Reason, Faith, and Revolution, by Terry Eagleton

This book explains why Hitchens, Dawkins, et.al, take an overly simple view of religion and tacitly support a questionable ideology. Young people who found the "New Atheists" appealing need to get past their rhetorical appeal and see what else is going on. (Eagleton has a sharp sense of humor and good politics: his book On Evil is dedicated to Henry Kissinger.)

http://gen.lib.rus.ec/book/index.php?md5...6B1A05C383

Seven Types of Atheism, by John Gray

Adult atheists have concluded that the metaphysical claims made by religions are unpersuasive. This may well be true, but no such conclusion exists in isolation -- it needs a more complete system of commitments about what is true. Gray explains some of the more important outlooks which help us conclude that religious claims are untrue.

http://gen.lib.rus.ec/book/index.php?md5...E47C77C098


Is it atheists fault that the arguments and evidence for the existence of gods provided by theists, does not require more sophisticated refutations than those provided by Dawkins, Hitchens, Harris, et al, ?

Seriously. Please provide an argument for the existence of gods more sophisticated or convincing than: Kalam, Ontological, Teleological, TAG, etc, that have not been refuted by any of the above people? I was able to detect the flaws in these arguments after 2 semesters of basic logic courses, and I am not at the level of intellect as those mentioned.

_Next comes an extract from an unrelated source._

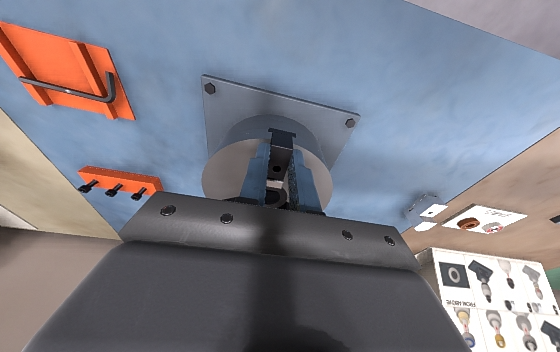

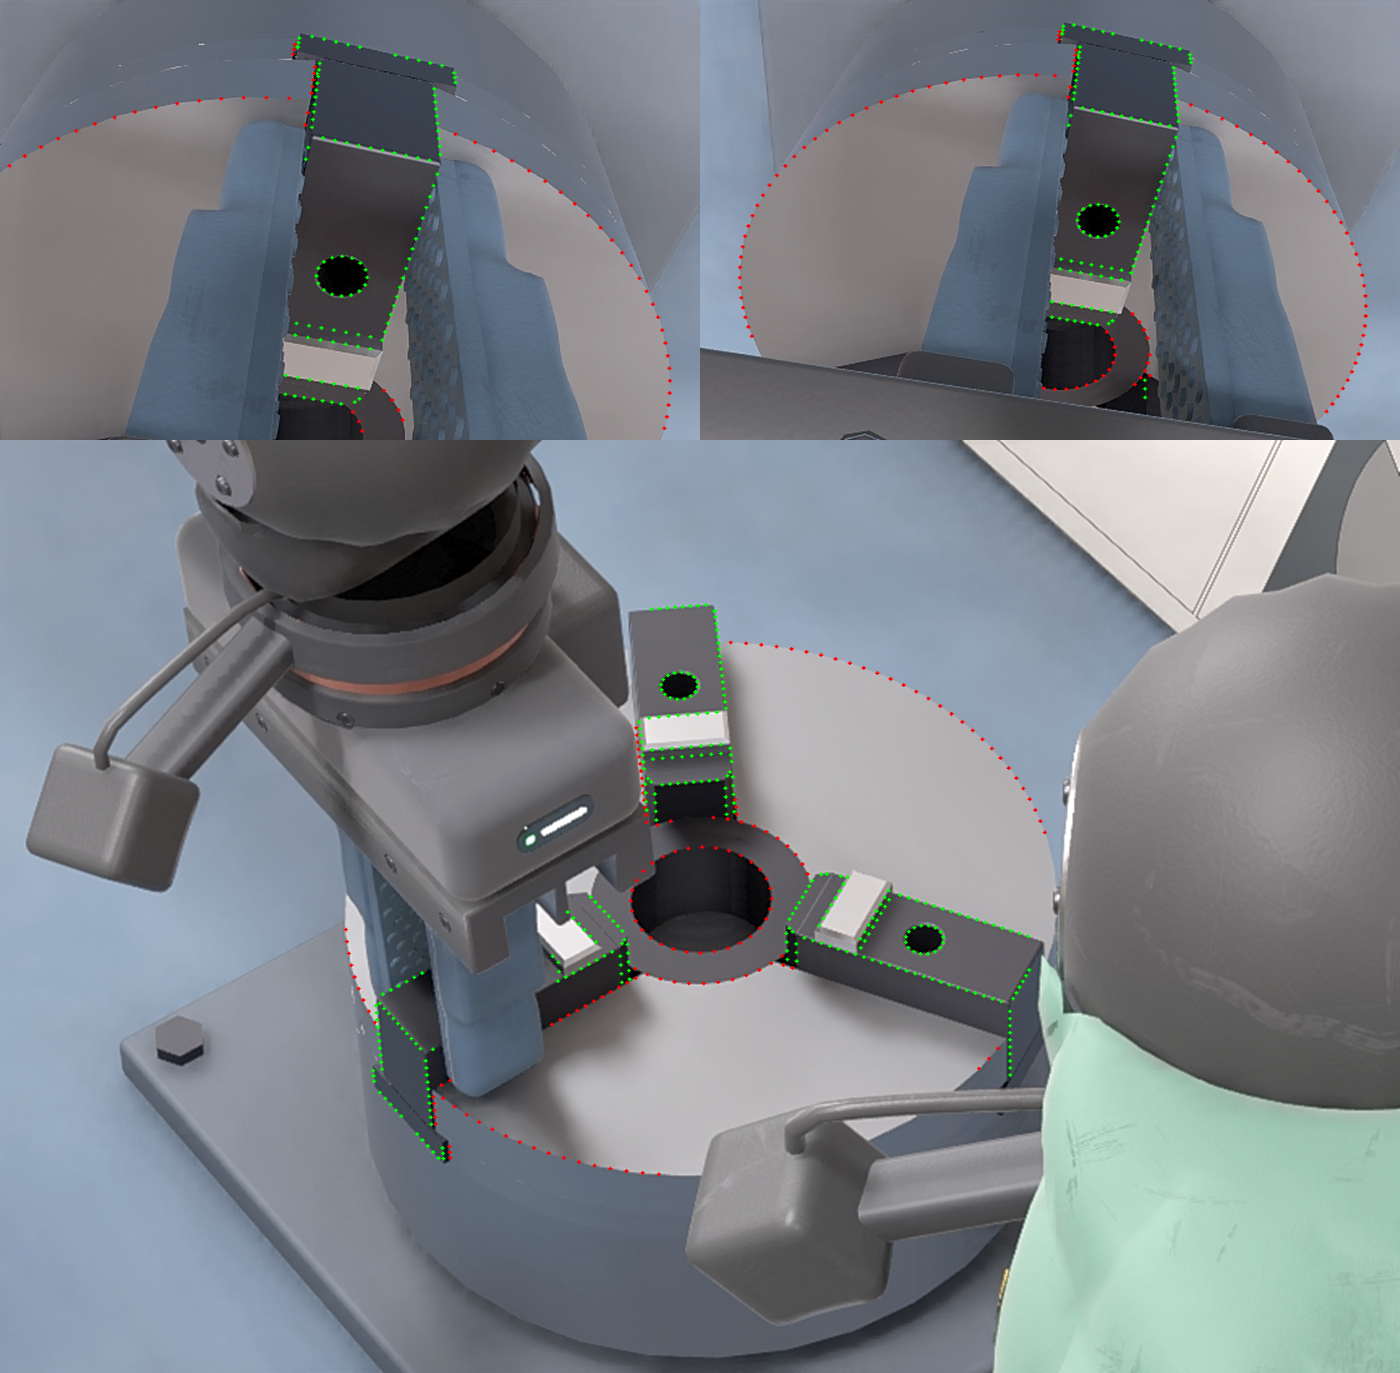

And just to show that I can be just as guilty of  fallacies as the 'best' apologists (I'm looking at you, William Lane Craig), here's an appeal to authority fallacy;

72.8% of PhD level philosophers at 99 of the top universities, disbelieve in the existence of gods. I would guess, with pretty high confidence, that the majority of those 72.8% are quite a bit more philosophically sophisticated than Dawkins, Hitchens, et al., and yet they come to the same conclusions*.

Philosopher Study

*that theists have failed to meet their burden of proof for their claim that gods exist.

You'd believe if you just opened your heart" is a terrible argument for religion. It's basically saying, "If you bias yourself enough, you can convince yourself that this is true." If religion were true, people wouldn't need faith to believe it -- it would be supported by good evidence.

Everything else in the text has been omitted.